* Loans: Higher margin reflects lenders’ growing unease over sector
By Chien Mi Wong and Mirzaan Jamwal
HONG KONG, May 22 (LPC) - Gunvor Group is offering a 20bp higher margin on its latest Asia-targeted syndicated loan, in the first test of new pricing levels for the commodities sector since the coronavirus outbreak.
The Swiss trader’s South-East Asia unit, Gunvor Singapore, has launched a US$500m one-year refinancing with top-level all-in pricing of 190bp based on an interest margin of 115bp over Libor.
Those price points are 20bp and 15bp richer, respectively, than the margins on a US$455m one-year deal the borrower signed in June 2019. Gunvor’s 2019 financing attracted 22 lenders, including six lead arrangers. In contrast, this year’s deal is self-arranged.
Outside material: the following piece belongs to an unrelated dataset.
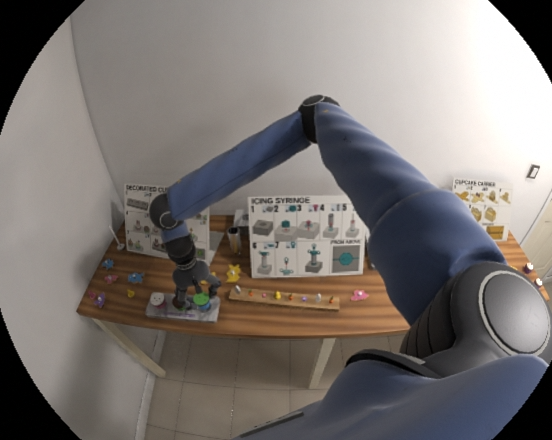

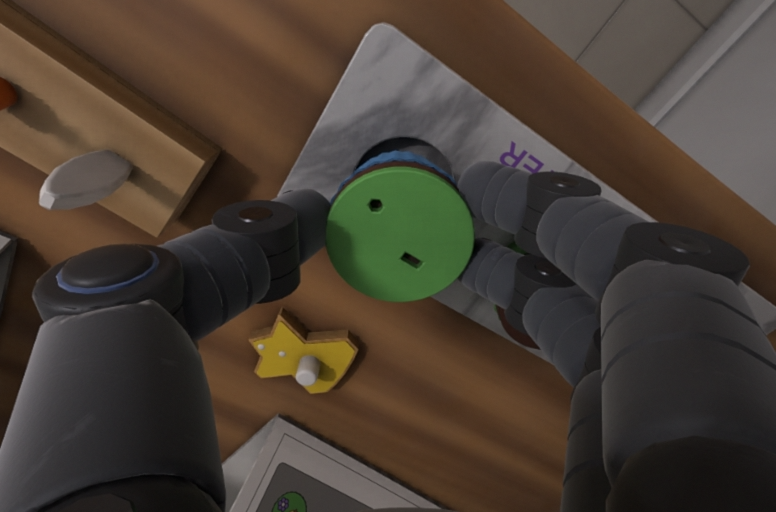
“Pricing needs to be changed to reflect increased in funding costs to most banks,” said a Singapore based loan syndications banker. “It’s the quantum of increase that will be most intensely negotiated.”
Gunvor is typically the first among several commodity traders that tap the syndicated loan markets in Asia (ex-Japan) every year, and the response to its latest deal will be closely watched by other commodity credits that are expected to return in the second half of the year.
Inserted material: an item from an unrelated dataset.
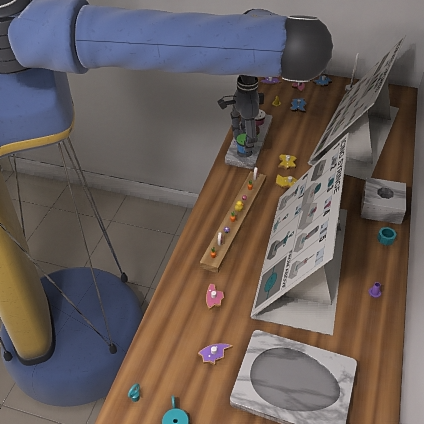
Between August and October last year, the Asian subsidiaries of Louis Dreyfus, Mercuria Energy Trading and Trafigura Group, along with Olam International, closed loans totalling US$4.88bn.
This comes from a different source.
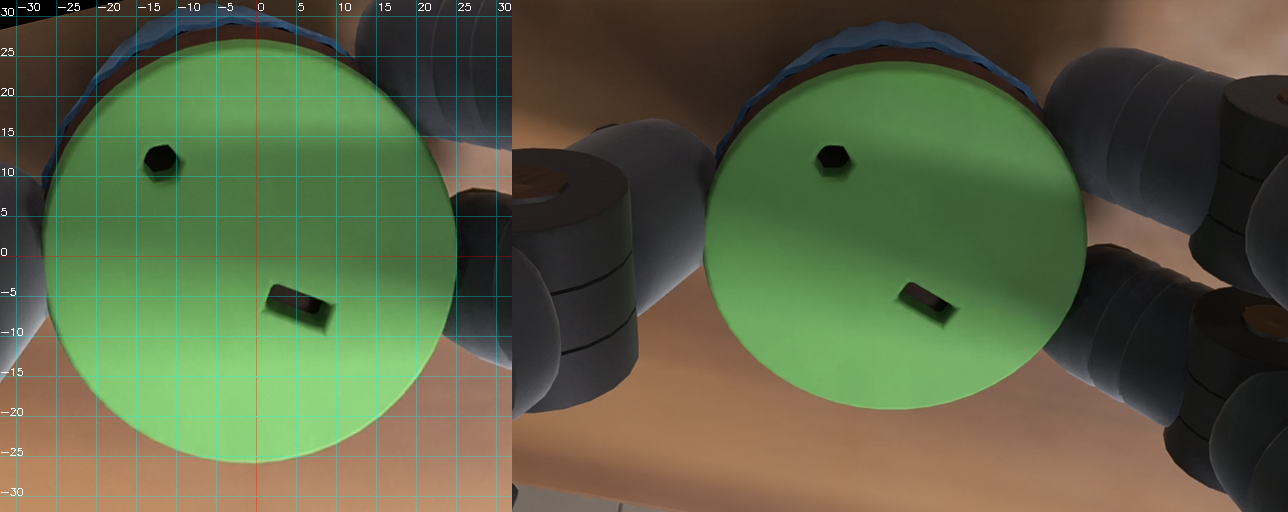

Louis Dreyfus is expected soon as it has a US$500m three-year revolving credit facility due in September. The Netherlands-headquartered commodities trader’s Asian arm was sounding out relationship banks for a new loan in April, but put that on hold pending the closing of a separate loan in the US first, banking sources said.
The commodities sector has been hit hard by the coronavirus pandemic, with plunging prices pushing numerous companies into financial difficulty.
Singapore-based Hin Leong Trading was placed under the management of a court-appointed supervisor in April with debts of over US$3bn, after it was caught out by the slump in demand for oil and failed to secure new credit lines. It also admitted to hiding US$800m in futures losses over several years and said it had already sold a lot of its inventory, according to court filings, leaving its 23 lenders at risk of heavy losses.
Smaller commodity players are already facing stress and risk being cut off from crucial funding. Earlier in May, HSBC filed a court application to place Singapore oil trader Zenrock Commodities Trading under judicial management over non-payment of dues and other issues.
In March, Hontop Energy, an oil trader linked to a Chinese refiner, went into receivership, blaming cratering demand due to Covid-19. The same month Singapore’s High Court rejected commodity trader Agritrade International’s request for a debt moratorium on US$1.55bn in outstanding liabilities to dozens of creditors, including US$983m owed to secured lenders. At least 20 banks face losses from the collapse of Agritrade.
“It is bad timing for the commodity companies to refinance because of the Covid-19 impact and Hin Leong default,” said a second Singapore-based loans banker. “Banks are more cautious now and borrowers have postponed deals for these reasons.”
FLIGHT TO QUALITY
While the commodities sector continues to see price volatility, not all commodity traders are expected to struggle with their fundraising plans.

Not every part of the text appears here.